This list includes significant judgments delivered in 2002.

United Kingdom

ULLAH v SPECIAL ADJUDICATOR [2002] EWCA Civ 1856 (16 December 2002): the decision to remove an asylum-seeker to a country that did not respect rights under Article 9 ECHR (thought, conscience and religion)  would not infringe the Human Rights Act 1998 where the nature of the interference with the right to manifest that was anticipated in the receiving state fell short of ill-treatment in violation of Article 3 (inhuman or degrading treatment).

I v UNITED KINGDOM [2002] ECtHR [GC] (No. 25680/94) (11 July 2002): the absence in the United Kingdom of any legal recognition of the post-operative sex of transsexuals violated ECHR Articles 8 (private and family life) and 12 (marriage): no separate issue arose under Article 14 (discrimination).

K, R (ON THE APPLICATION OF) v LONDON BOROUGH OF NEWHAM [2002] EWHC 405 (Admin) (19 February 2002): in allocating secondary-school places, a local education authority was obliged to give due weight to the parents’ Islamic religious convictions about the desirability of single-sex schooling for their daughter, in accordance with Article 2 of Protocol No. 1 ECHR (education).

SULAIMAN v JUFFALI [2002] 1 FLR 479, [2002] 2 FCR 427: upon the breakdown of the marriage of a Muslim couple with Saudi Arabian nationality and domicile who had been married there, the husband pronounced talaq in England and registered this with the sharia court in Saudi and the wife petitioned for  a civil divorce in England: Munby J refused to acknowledge the effect of the talaq,  since divorces obtained otherwise than by proceedings in a court of civil jurisdiction were not to be recognised and that applied to all informal divorces, irrespective of the nature of the parties’ religious or other beliefs.

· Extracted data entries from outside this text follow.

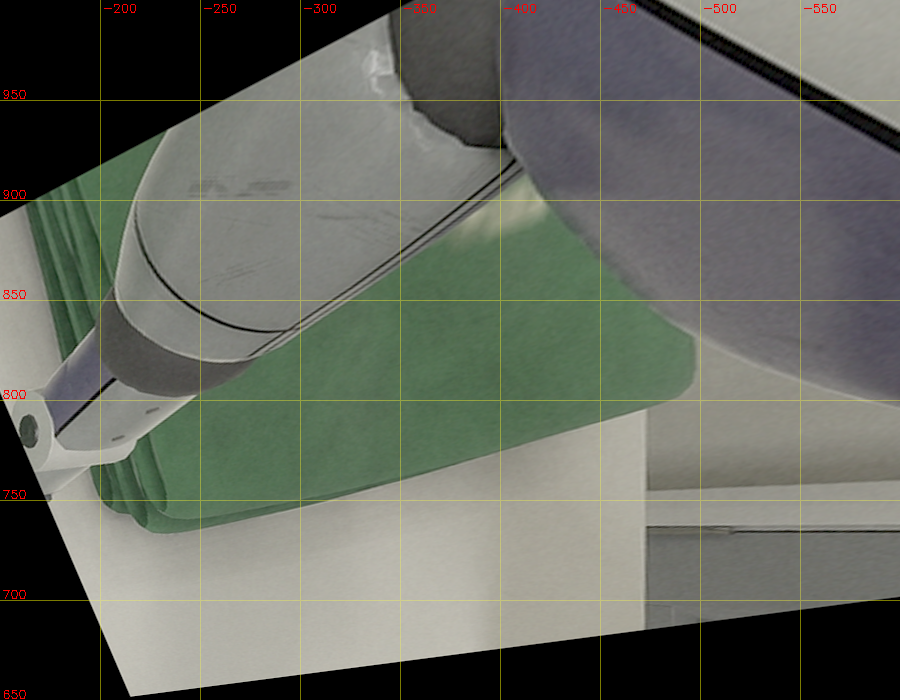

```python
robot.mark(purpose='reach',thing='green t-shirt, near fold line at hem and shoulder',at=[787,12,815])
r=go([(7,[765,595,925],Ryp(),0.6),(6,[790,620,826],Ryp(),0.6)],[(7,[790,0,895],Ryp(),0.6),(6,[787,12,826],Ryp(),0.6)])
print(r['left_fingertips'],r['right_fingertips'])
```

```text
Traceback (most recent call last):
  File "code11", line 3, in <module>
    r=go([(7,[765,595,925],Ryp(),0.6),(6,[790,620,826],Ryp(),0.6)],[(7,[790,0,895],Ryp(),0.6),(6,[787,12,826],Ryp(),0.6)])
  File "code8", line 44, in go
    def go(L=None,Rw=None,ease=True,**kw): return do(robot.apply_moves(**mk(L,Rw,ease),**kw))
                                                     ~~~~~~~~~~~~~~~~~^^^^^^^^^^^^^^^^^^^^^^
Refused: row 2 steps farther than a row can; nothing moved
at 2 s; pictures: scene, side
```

McR, RE AN APPLICATION FOR JUDICIAL REVIEW [2002] NIQB 58 (15 January 2002): the offence of attempted heterosexual buggery under section 62 of the Offences Against the Person Act 1861 (which continued to apply in Northern Ireland) was in breach of Article 8 ECHR (private and family life) inasmuch as it interfered with consensual sexual behaviour between individuals: a declaration of incompatibility was made accordingly and, as a result, section 62 was repealed in Northern Ireland as from 1 May 2004 by virtue of the Sexual Offences Act 2003.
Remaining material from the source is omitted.